Guttenberg und Afghanistan:Ein Lob der Hysterie

Lesezeit: 2 min

Verteidigungsminister Guttenberg versteht die Debatte über den Angriff von Kundus nicht. Was er als hysterisch abtut, ist die Reaktion einer Öffentlichkeit, die diesen Krieg mehrheitlich ablehnt.

Nico Fried

Karl-Theodor zu Guttenberg hat in der Debatte um den Bombenangriff vom 4. September vor Hysterie gewarnt. Das ist eine bemerkenswert abgebrühte Aussage, wenn es um eine Aktion geht, bei der Dutzende Menschen ums Leben kamen.

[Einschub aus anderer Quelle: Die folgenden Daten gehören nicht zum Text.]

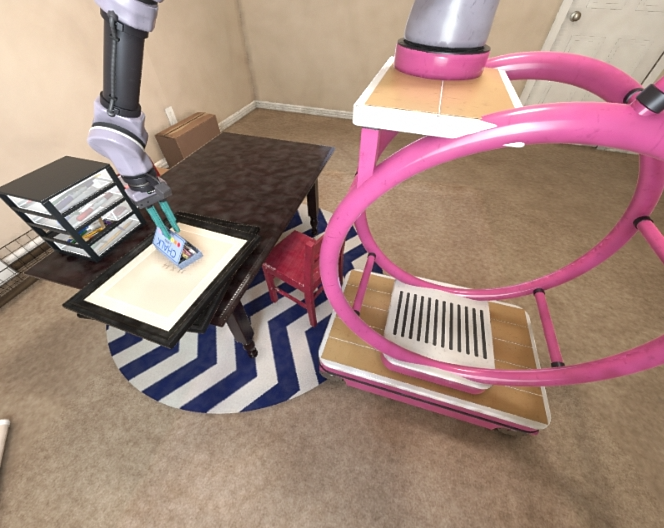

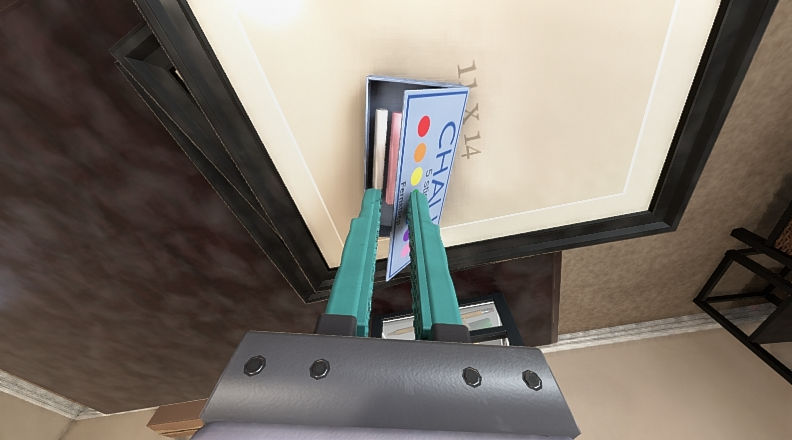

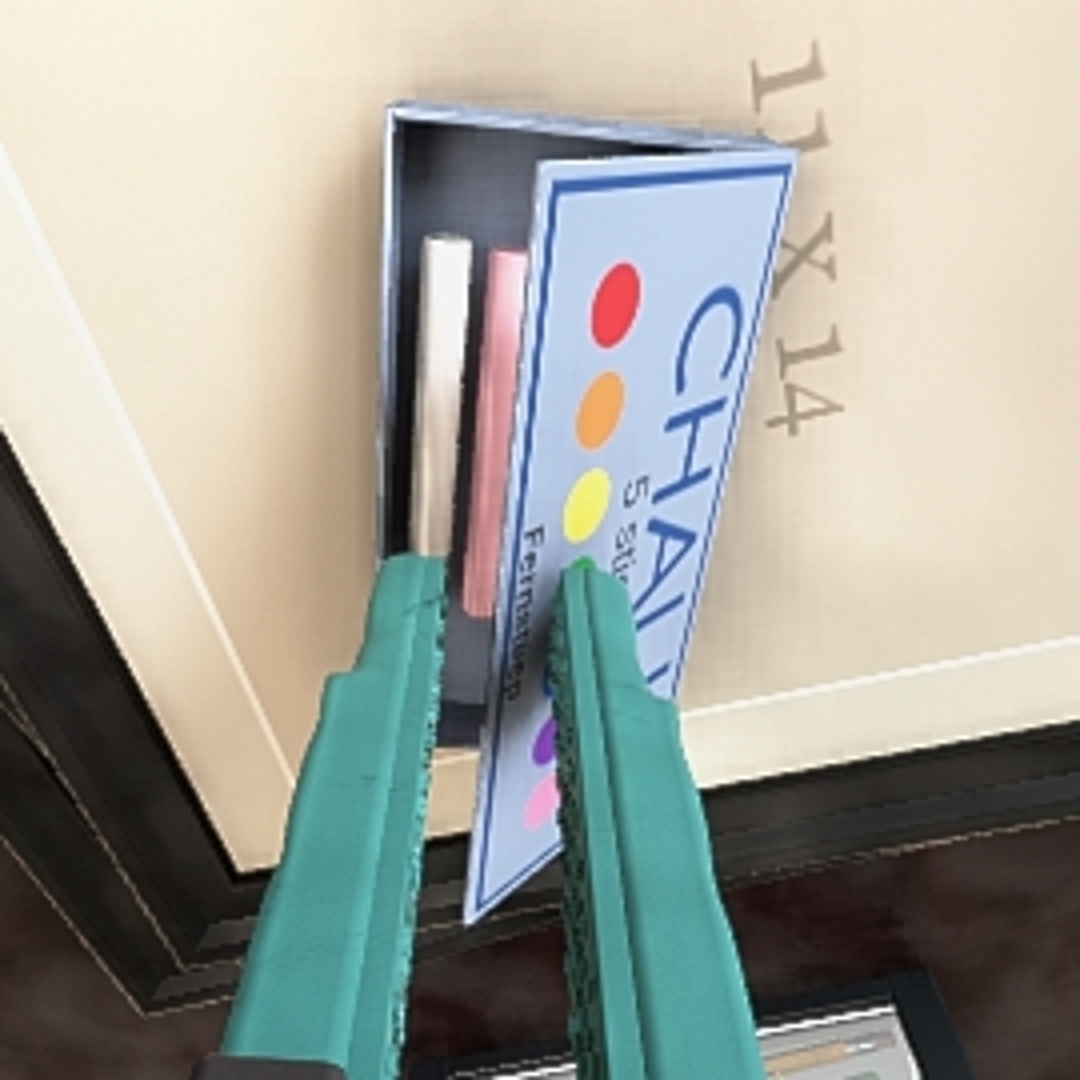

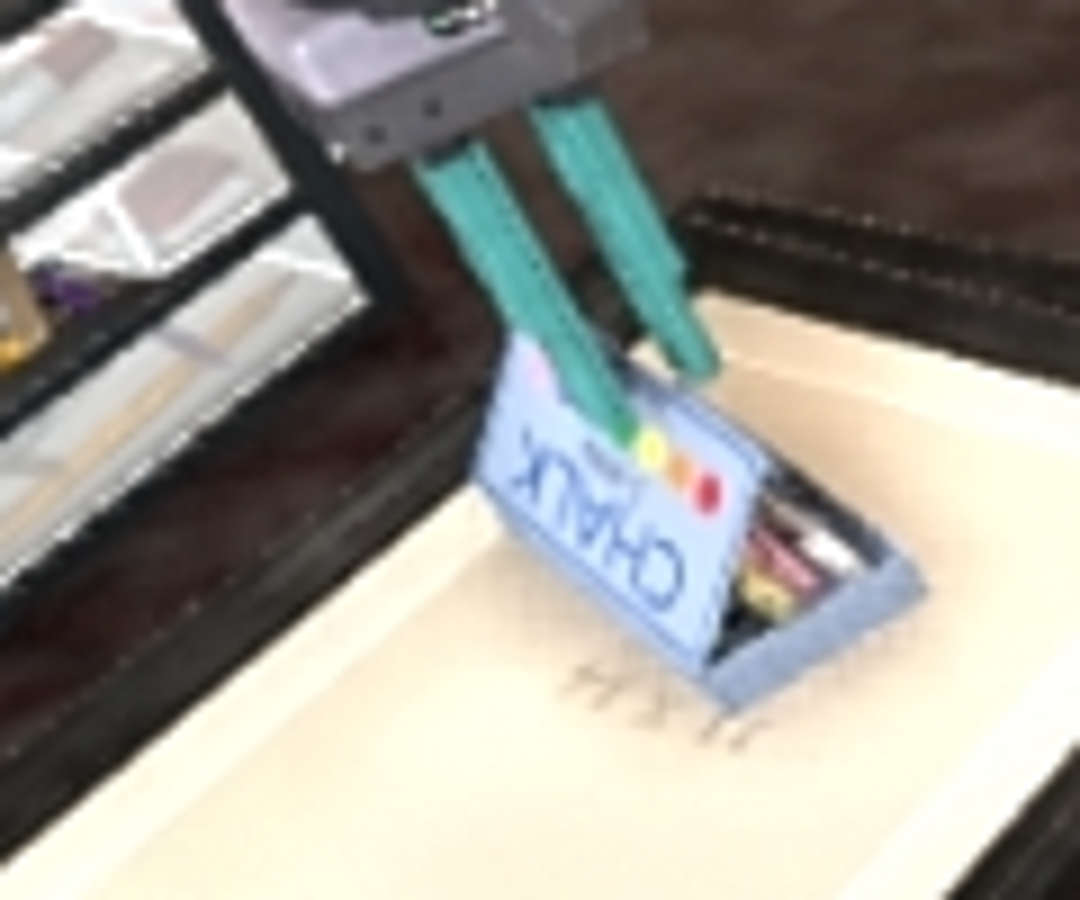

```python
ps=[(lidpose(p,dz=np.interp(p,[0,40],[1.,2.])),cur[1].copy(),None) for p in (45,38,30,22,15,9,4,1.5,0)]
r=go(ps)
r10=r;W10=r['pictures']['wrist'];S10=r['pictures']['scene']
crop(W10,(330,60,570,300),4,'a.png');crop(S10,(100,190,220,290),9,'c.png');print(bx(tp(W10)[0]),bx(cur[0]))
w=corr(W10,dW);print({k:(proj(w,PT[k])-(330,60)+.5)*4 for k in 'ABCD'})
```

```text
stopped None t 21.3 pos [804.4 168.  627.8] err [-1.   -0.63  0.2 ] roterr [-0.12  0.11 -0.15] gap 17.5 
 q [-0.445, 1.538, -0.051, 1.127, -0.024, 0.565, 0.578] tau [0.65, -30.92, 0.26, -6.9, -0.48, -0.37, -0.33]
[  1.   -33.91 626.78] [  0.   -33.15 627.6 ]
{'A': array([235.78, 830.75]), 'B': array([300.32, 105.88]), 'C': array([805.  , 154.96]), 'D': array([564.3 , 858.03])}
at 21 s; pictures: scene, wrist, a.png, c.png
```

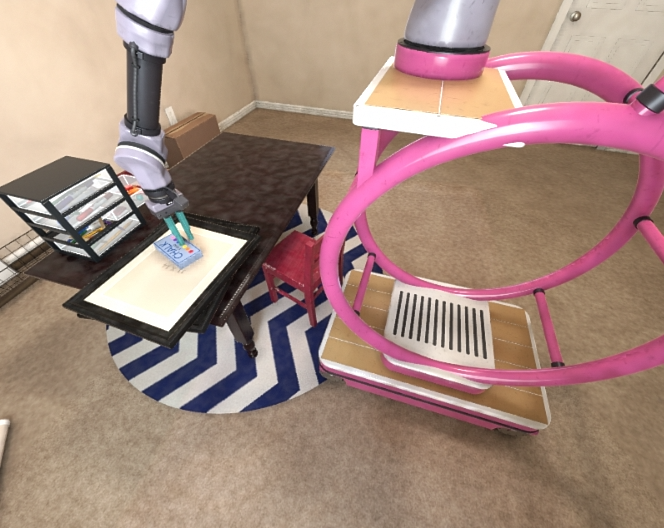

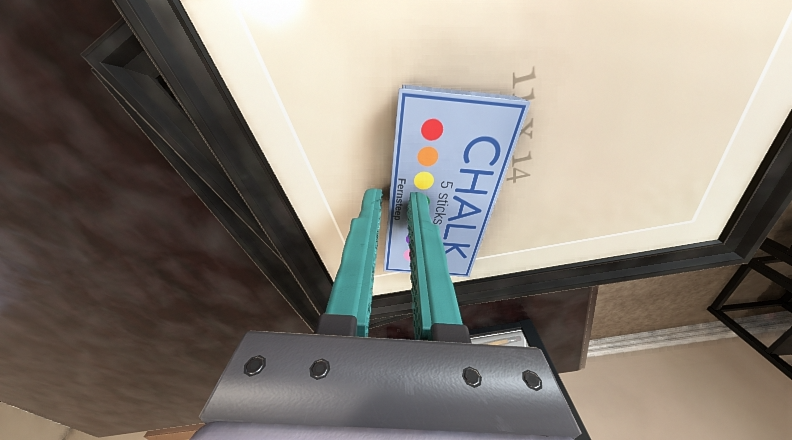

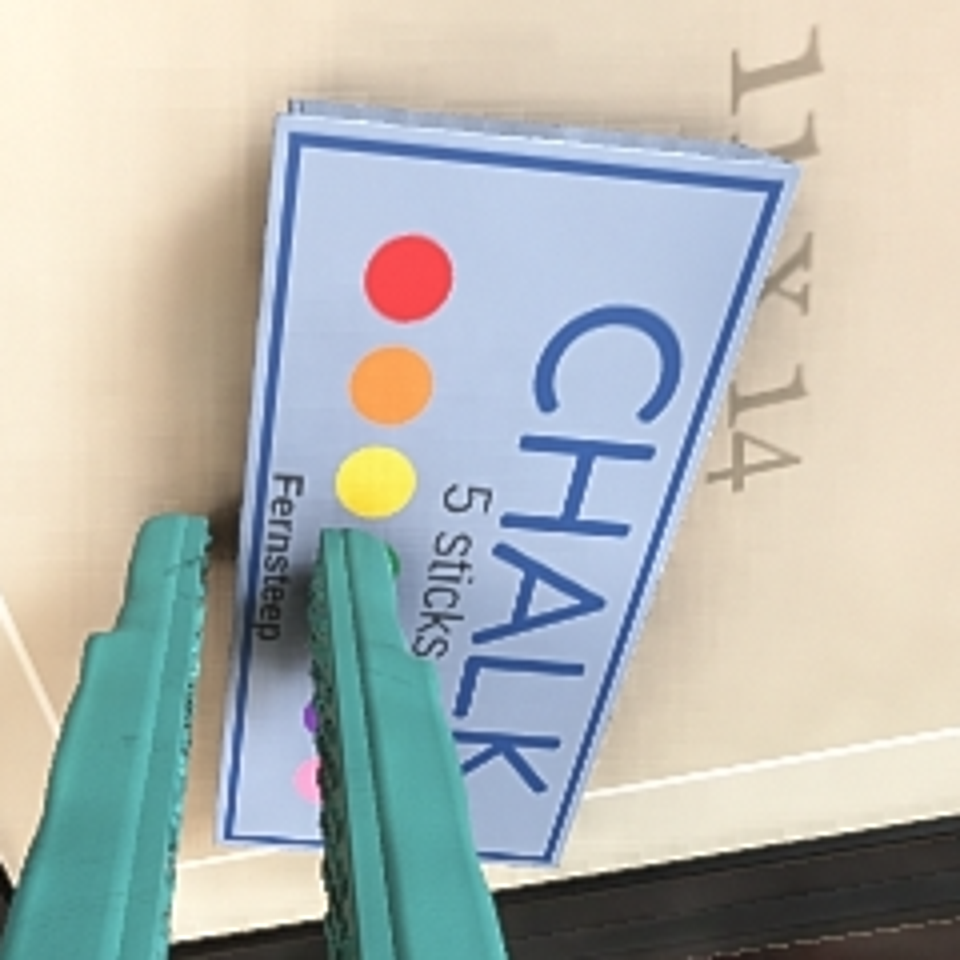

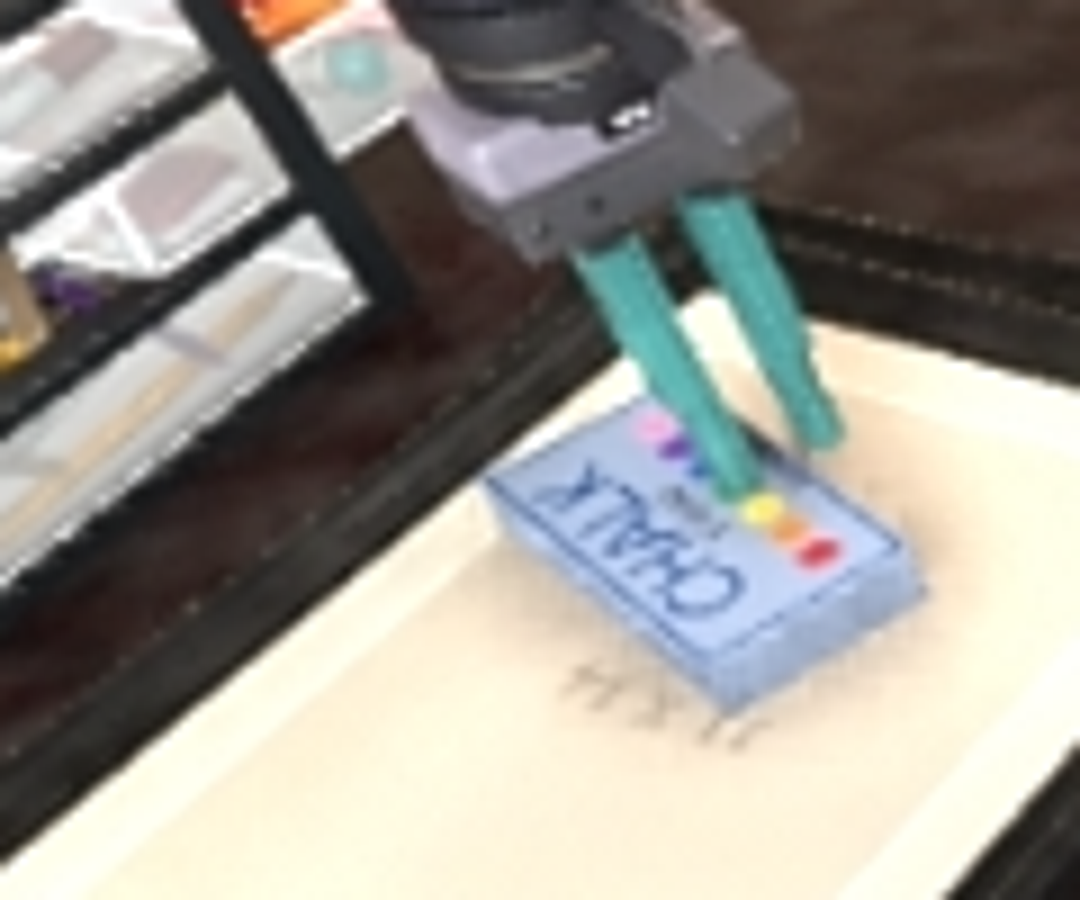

Verteidigungsminister Karl-Theodor zu Guttenberg bei seiner Ankunft in Afghanistan (Foto: Foto: AFP)

Mag sein, dass Guttenbergs von amerikanischen Erfahrungen geprägte Sozialisation als Außenpolitiker ihn mit einem pragmatischen Verständnis vom Krieg ausgestattet hat. In seiner derzeitigen Verwendung als Bundesverteidigungsminister wird er hinnehmen müssen, dass die Deutschen aus historischen und guten Gründen ein sehr distanziertes Verhältnis zum Militär haben.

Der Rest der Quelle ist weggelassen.